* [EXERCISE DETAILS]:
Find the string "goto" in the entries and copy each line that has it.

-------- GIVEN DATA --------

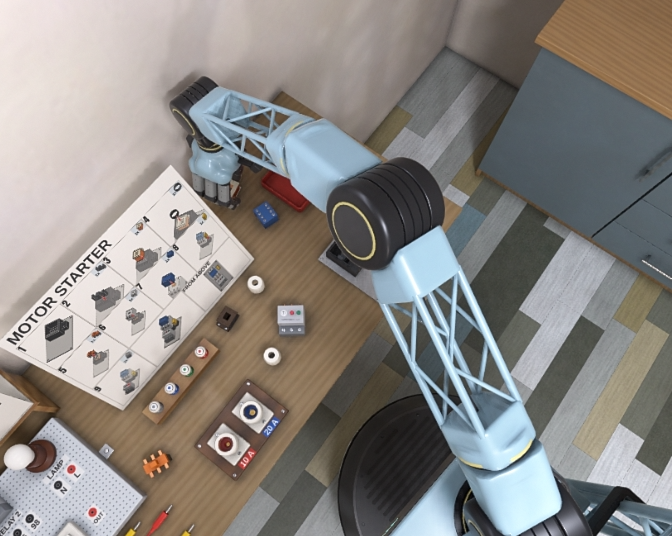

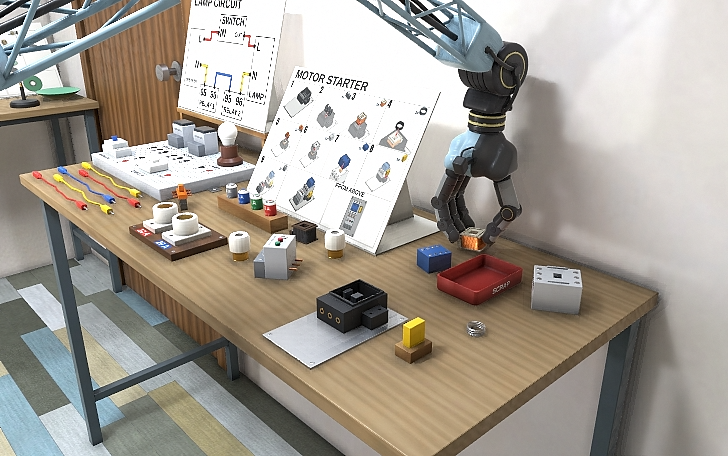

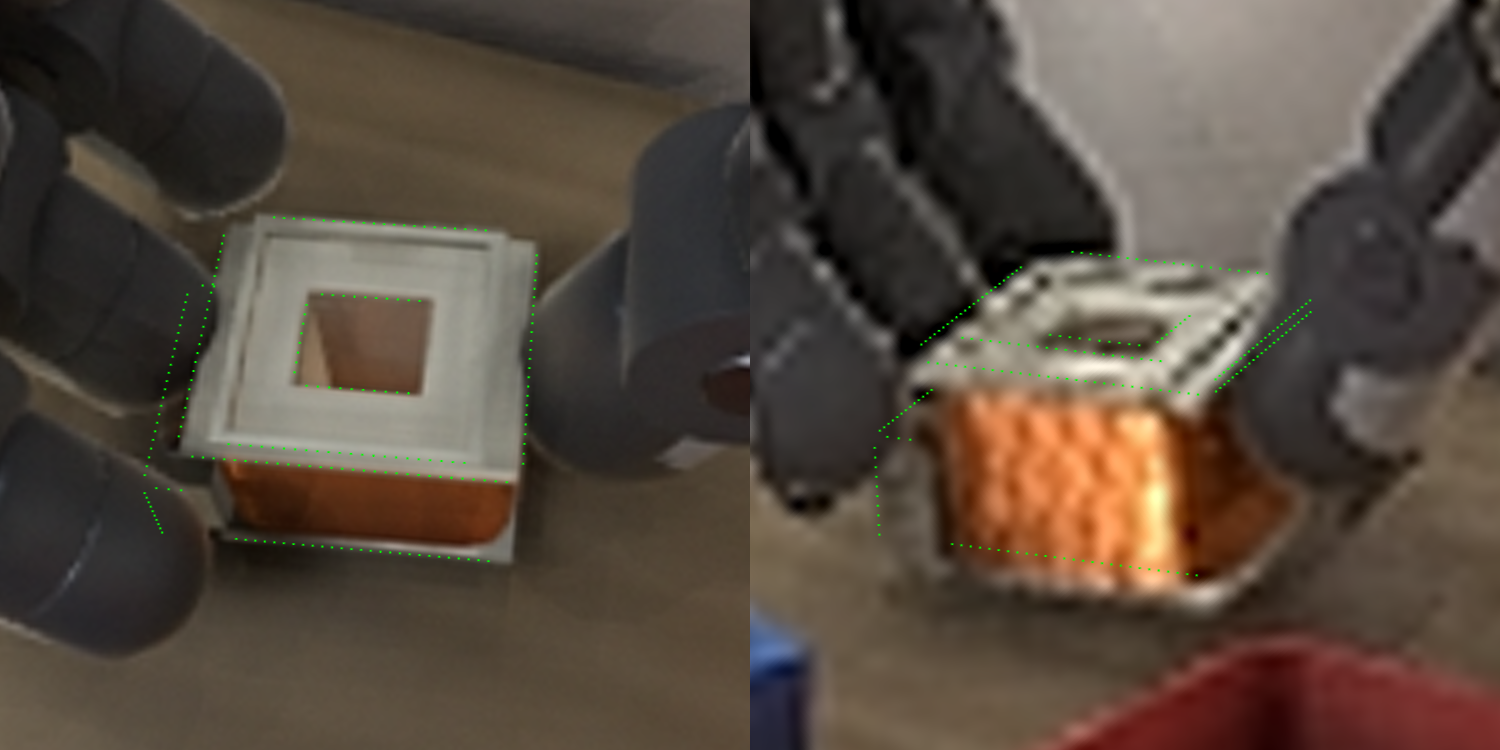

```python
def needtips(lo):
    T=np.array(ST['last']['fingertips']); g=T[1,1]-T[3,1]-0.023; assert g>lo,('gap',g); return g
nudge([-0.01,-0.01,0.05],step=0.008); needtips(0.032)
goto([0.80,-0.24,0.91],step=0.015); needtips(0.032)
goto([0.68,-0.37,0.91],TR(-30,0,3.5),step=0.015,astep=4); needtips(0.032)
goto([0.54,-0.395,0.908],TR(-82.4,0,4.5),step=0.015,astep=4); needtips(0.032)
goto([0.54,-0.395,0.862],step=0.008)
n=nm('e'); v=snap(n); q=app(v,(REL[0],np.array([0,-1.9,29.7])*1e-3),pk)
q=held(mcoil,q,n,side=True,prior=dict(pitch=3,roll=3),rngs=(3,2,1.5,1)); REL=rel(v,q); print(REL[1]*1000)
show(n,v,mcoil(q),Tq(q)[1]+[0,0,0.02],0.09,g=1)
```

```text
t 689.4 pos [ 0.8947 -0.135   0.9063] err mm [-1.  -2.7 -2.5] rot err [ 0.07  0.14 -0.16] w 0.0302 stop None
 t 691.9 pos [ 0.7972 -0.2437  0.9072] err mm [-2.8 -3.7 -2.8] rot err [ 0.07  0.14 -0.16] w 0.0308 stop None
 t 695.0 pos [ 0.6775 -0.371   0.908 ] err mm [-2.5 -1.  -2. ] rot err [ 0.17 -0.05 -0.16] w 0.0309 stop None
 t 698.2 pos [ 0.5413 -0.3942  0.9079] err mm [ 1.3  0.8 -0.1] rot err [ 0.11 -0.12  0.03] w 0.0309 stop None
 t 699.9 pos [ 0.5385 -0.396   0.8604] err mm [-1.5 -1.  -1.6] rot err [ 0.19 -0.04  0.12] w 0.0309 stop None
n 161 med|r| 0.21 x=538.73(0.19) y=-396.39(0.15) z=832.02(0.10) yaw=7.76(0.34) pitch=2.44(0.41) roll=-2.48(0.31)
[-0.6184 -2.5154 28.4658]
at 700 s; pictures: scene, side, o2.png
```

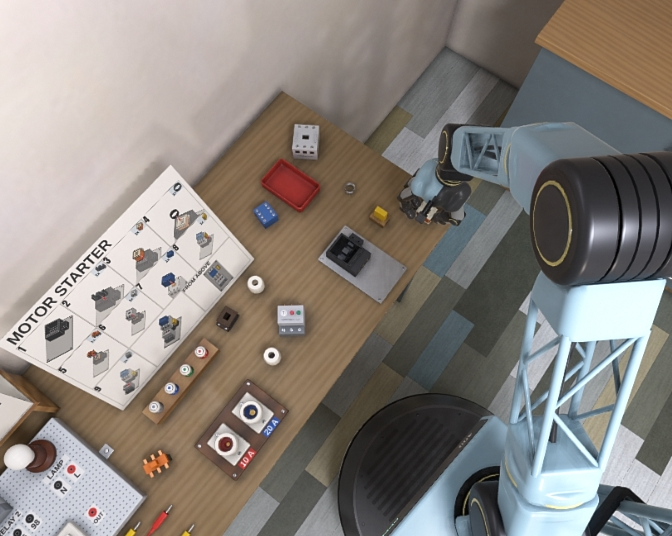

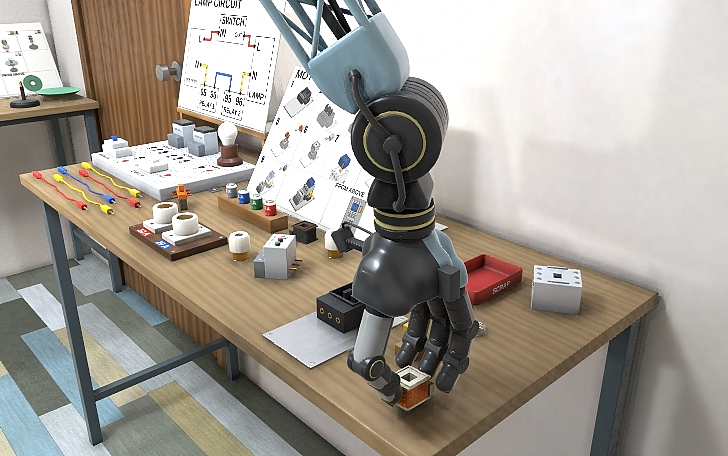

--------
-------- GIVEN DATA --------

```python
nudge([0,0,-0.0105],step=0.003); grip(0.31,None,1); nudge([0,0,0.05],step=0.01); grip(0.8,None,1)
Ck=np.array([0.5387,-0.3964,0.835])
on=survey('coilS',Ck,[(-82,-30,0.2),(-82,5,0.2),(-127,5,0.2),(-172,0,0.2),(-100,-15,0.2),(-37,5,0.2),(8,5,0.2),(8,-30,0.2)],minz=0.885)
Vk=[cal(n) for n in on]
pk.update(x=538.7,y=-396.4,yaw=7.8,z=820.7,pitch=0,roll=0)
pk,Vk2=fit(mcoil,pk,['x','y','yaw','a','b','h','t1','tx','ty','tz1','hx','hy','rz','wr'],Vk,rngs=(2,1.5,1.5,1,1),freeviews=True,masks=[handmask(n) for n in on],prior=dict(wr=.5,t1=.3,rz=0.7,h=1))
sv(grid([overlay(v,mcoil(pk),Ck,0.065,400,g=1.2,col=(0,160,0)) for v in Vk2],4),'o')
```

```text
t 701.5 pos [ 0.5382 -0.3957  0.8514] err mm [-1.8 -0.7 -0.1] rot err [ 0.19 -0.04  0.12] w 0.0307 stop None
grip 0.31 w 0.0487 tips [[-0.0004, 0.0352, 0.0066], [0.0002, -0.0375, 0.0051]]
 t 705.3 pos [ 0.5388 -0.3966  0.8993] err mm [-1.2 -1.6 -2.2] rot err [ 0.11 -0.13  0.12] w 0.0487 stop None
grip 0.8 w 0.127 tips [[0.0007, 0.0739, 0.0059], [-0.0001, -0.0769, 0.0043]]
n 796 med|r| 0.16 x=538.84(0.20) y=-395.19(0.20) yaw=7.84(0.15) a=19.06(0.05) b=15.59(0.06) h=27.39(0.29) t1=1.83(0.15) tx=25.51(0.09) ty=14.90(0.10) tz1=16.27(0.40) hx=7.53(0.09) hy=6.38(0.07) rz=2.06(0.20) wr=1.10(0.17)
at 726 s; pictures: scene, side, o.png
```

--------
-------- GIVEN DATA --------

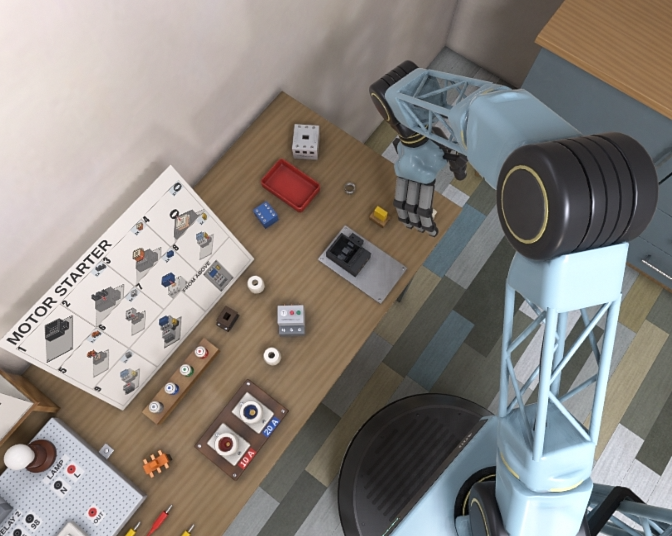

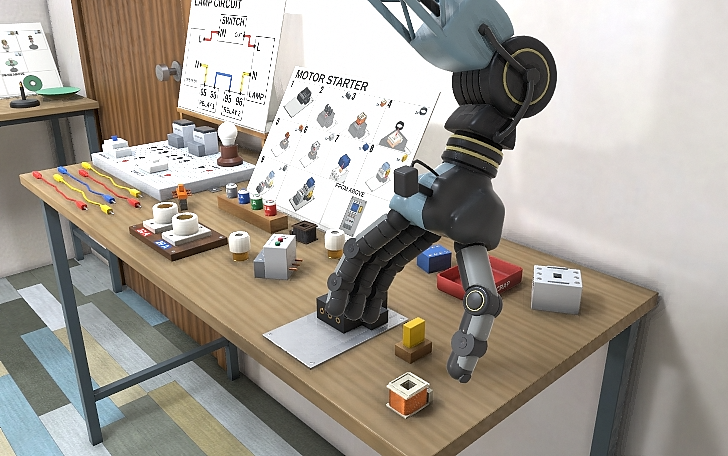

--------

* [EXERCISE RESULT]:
goto([0.80,-0.24,0.91],step=0.015); needtips(0.032)
goto([0.68,-0.37,0.91],TR(-30,0,3.5),step=0.015,astep=4); needtips(0.032)
goto([0.54,-0.395,0.908],TR(-82.4,0,4.5),step=0.015,astep=4); needtips(0.032)
goto([0.54,-0.395,0.862],step=0.008)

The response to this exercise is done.